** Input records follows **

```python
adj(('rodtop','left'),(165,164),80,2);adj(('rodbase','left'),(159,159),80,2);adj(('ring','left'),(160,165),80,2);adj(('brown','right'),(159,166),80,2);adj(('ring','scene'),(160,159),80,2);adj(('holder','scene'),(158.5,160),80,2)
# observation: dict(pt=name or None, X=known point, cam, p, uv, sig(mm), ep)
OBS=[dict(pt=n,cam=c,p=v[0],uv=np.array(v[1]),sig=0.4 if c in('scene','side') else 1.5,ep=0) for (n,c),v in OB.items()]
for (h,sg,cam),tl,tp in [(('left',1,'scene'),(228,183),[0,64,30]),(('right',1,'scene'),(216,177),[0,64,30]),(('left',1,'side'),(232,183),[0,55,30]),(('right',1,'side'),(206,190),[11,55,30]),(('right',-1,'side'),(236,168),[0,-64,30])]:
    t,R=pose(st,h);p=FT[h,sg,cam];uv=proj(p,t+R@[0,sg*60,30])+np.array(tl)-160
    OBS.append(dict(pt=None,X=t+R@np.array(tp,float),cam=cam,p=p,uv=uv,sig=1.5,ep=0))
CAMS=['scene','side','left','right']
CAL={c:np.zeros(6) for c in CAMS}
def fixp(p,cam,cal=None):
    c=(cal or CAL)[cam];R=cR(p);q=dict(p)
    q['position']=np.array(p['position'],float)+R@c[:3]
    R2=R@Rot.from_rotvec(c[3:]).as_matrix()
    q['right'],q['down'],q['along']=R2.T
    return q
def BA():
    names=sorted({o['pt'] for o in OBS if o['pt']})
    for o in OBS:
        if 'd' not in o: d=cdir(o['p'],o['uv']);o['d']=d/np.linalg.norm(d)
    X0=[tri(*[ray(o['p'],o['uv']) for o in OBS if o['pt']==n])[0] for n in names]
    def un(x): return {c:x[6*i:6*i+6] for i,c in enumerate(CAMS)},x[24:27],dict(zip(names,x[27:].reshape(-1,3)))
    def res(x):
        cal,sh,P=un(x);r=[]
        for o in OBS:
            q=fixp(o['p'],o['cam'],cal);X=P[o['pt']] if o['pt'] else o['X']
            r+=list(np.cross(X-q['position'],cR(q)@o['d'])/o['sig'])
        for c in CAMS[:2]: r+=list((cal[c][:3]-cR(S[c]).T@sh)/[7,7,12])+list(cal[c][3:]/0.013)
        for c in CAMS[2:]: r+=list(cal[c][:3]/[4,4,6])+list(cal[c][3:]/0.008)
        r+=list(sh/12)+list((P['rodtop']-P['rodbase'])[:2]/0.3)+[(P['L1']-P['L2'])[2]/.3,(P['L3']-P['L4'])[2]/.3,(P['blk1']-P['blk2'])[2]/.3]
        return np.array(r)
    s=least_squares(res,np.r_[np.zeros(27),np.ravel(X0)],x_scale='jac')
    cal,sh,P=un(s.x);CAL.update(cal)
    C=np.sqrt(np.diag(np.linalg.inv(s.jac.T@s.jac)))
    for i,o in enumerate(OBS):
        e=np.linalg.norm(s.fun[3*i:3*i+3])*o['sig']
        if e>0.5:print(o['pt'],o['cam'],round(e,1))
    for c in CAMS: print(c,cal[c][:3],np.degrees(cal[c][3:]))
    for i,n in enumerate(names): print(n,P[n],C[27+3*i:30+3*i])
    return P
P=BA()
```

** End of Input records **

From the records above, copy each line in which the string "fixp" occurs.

def fixp(p,cam,cal=None):
            q=fixp(o['p'],o['cam'],cal);X=P[o['pt']] if o['pt'] else o['X']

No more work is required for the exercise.